Sleep disturbances are common in pediatric AD patients. Pruritus usually is exacerbated at bedtime due to reduced humidity and lack of distractions to prevent scratching. Sleep deprivation has a substantial impact on both the patient and his/her household. Parental frustration increases with sleep disturbance.^18,44 Sleep deprivation is associated with greater severity, both because it is one of the most difficult aspects of illness and because the associated pruritus makes for greater damage done to the skin through injurious scratching.
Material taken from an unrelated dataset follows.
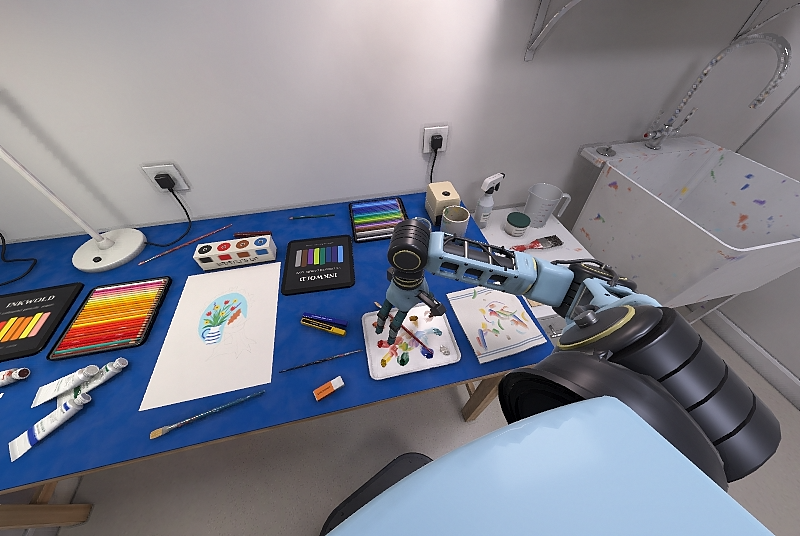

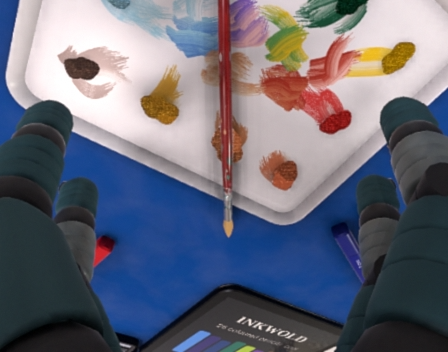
Sleep disturbances also may interfere with growth and overnight release of growth hormones.^18,44 This latter issue can result in reduced linear growth velocity. Furthermore, sleep deprivation can cause increased risk of accidents and poor school performance.^18,44,45

Many children do not outgrow AD. In adults, AD-associated sleep deprivation has been shown to have an association with fatigue, regular daytime sleepiness, and regular insomnia, correlating to number of sick days, doctor visits, and poorer overall health status.⁴⁵

Inadequate Disease Control

Inadequate disease control has been described by Eichenfeld⁴⁶ as an important issue in AD at this time. Untreated, undertreated, and improperly treated AD are important issues affecting long-term AD care. He further cited steroid phobia as a contributor to undertreatment.⁴⁶ Fleischer⁴⁷ has cited the black box warning present on TCIs as a further deterrent to adequate therapeutic control in our current therapeutic paradigm. Undertreatment may result in uncontrolled disease activity, impaired QOL, infections, and sleep disturbances. The role of undertreatment as a driver of the atopic march is unknown.

Conclusion

Atopic dermatitis is a multisystem disorder that has wide-reaching comorbidities and may mimic a variety of skin conditions. The topic of comorbidities is new and emerging and bears further review to define risk factors, prevention strategies, and long-term monitoring requirements.